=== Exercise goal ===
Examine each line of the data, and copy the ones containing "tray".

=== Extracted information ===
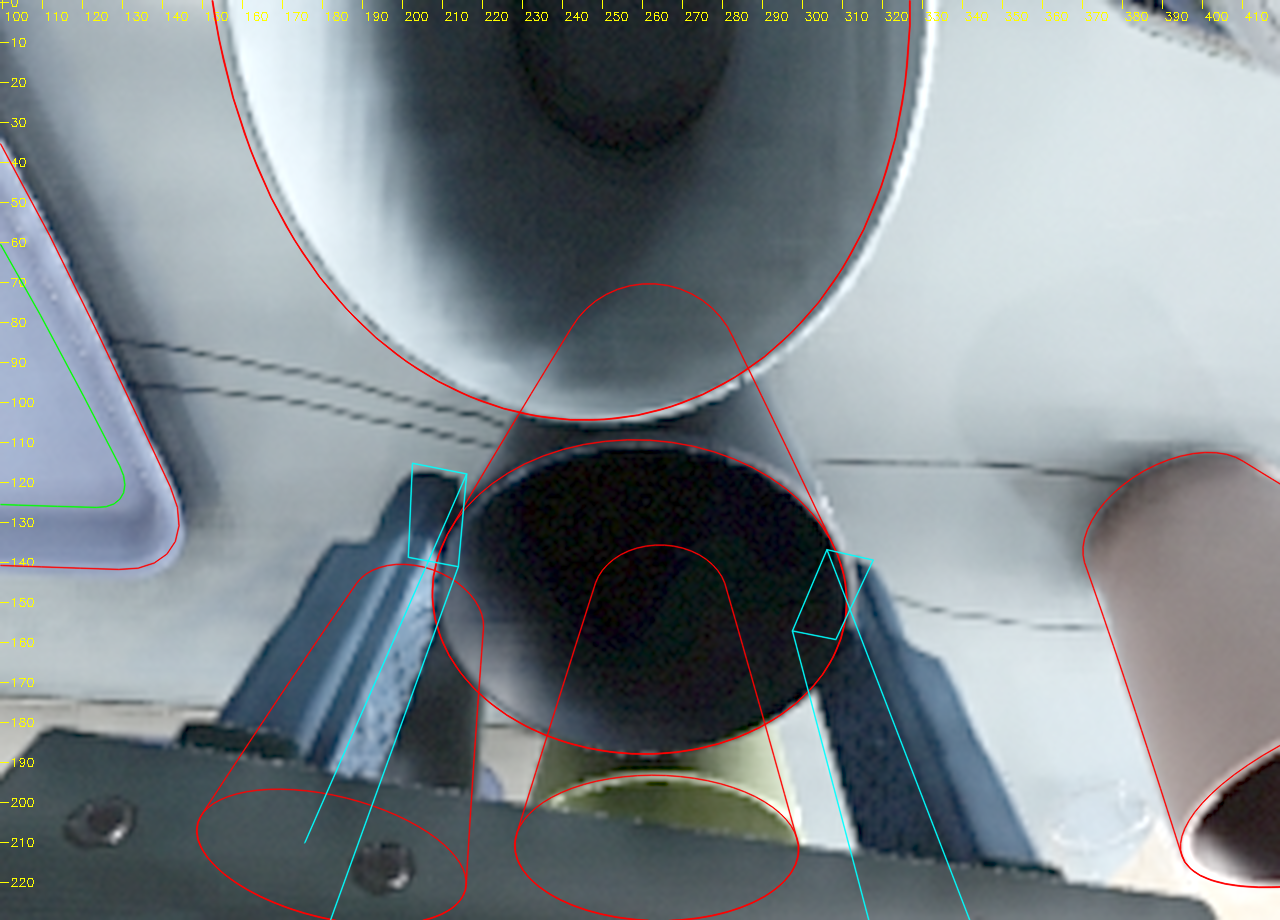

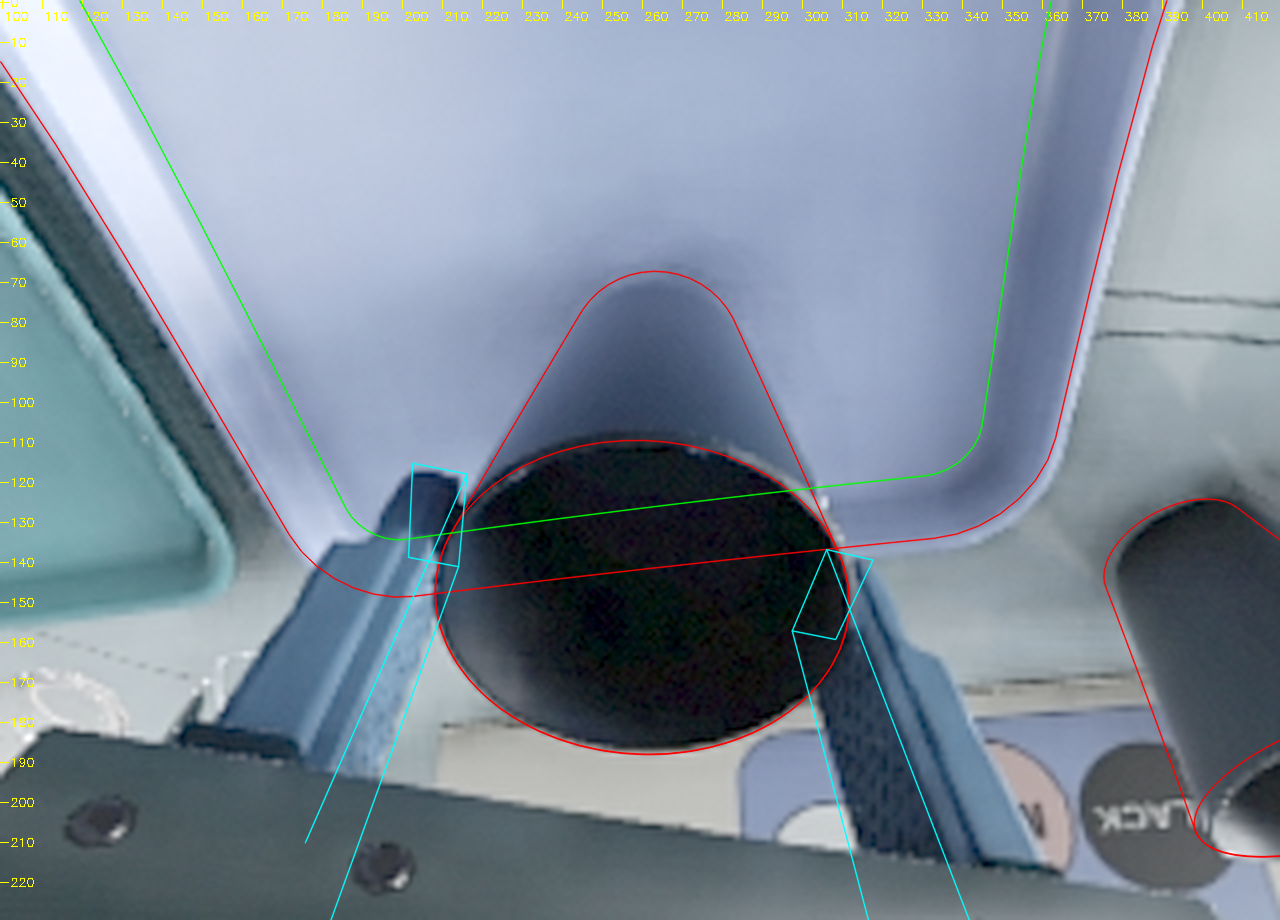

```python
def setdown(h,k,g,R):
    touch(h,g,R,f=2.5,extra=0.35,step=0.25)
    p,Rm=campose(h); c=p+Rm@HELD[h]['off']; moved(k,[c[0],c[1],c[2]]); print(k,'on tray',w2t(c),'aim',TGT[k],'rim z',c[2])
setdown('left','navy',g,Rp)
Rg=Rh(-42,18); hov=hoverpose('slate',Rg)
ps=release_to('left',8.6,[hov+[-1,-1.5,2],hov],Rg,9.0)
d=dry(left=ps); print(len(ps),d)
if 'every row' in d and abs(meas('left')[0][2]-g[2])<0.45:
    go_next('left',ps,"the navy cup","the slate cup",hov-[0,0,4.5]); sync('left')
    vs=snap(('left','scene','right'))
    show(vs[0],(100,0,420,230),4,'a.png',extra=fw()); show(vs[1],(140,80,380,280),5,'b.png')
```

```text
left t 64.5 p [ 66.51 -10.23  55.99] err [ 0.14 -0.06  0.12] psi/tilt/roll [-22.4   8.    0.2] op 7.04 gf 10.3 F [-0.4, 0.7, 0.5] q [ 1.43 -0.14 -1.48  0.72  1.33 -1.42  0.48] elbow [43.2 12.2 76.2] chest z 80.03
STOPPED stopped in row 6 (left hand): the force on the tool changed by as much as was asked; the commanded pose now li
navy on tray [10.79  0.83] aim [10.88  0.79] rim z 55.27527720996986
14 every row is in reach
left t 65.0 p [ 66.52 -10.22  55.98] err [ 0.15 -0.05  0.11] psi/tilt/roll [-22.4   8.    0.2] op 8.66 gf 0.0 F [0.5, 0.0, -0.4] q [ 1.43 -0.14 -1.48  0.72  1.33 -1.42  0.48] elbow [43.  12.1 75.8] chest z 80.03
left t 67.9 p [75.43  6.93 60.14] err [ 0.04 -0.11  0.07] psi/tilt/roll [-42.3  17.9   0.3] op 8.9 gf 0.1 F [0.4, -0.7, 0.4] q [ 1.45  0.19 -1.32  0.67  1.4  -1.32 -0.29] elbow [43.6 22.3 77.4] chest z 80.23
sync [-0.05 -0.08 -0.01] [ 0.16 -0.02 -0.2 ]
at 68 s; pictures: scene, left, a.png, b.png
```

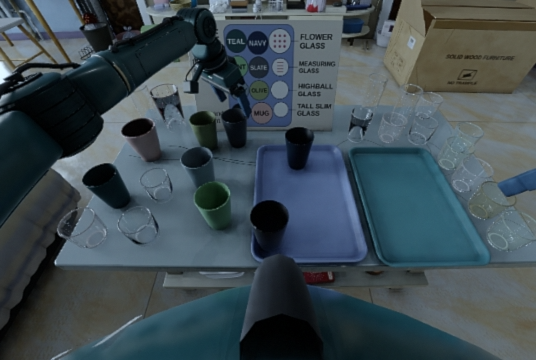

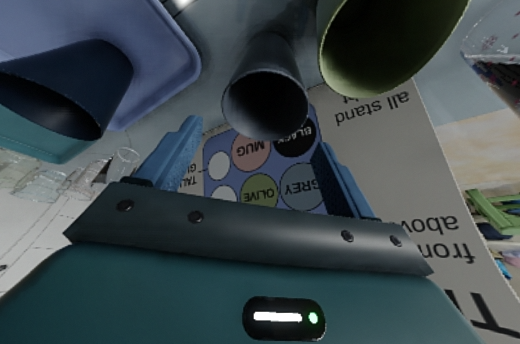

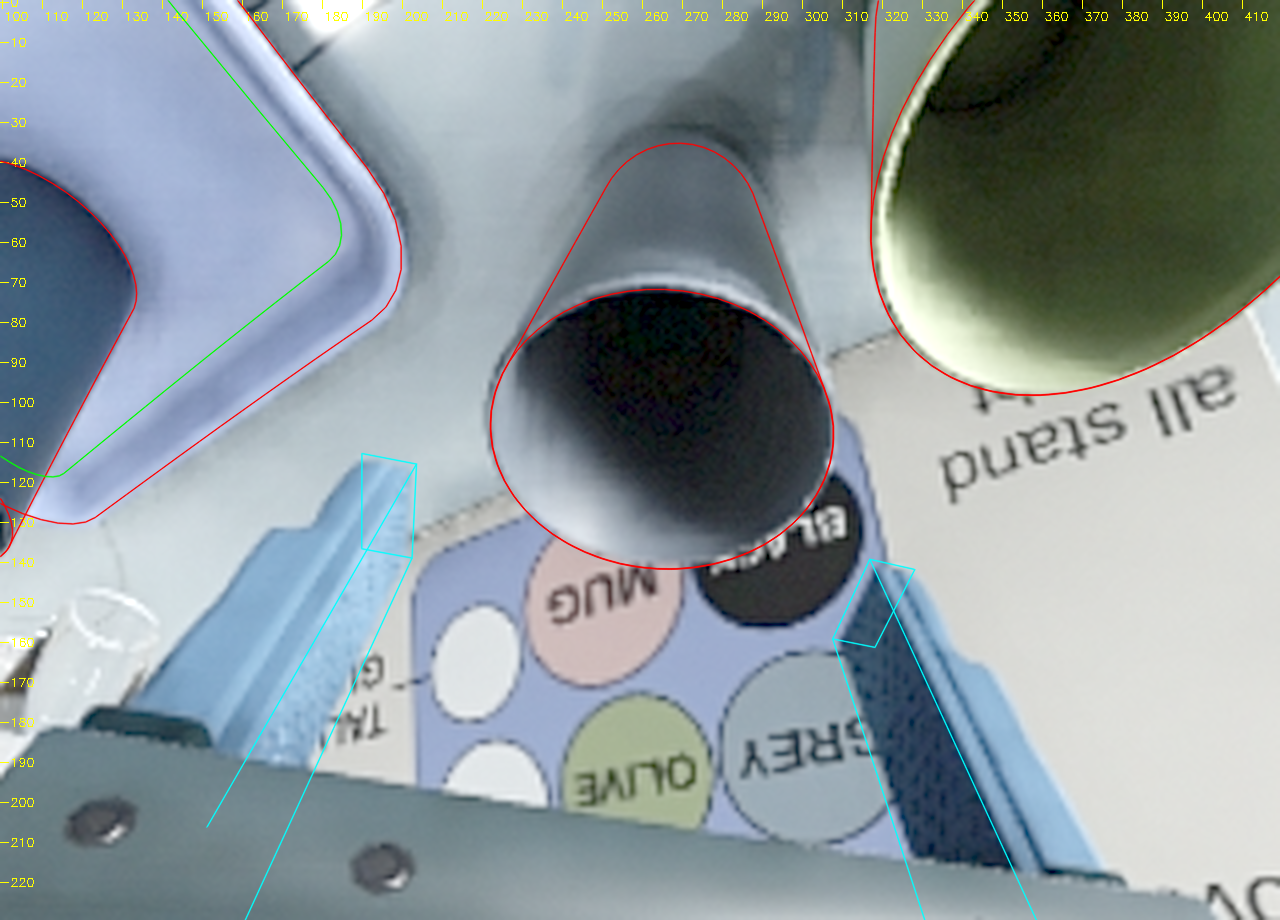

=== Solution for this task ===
    p,Rm=campose(h); c=p+Rm@HELD[h]['off']; moved(k,[c[0],c[1],c[2]]); print(k,'on tray',w2t(c),'aim',TGT[k],'rim z',c[2])
navy on tray [10.79  0.83] aim [10.88  0.79] rim z 55.27527720996986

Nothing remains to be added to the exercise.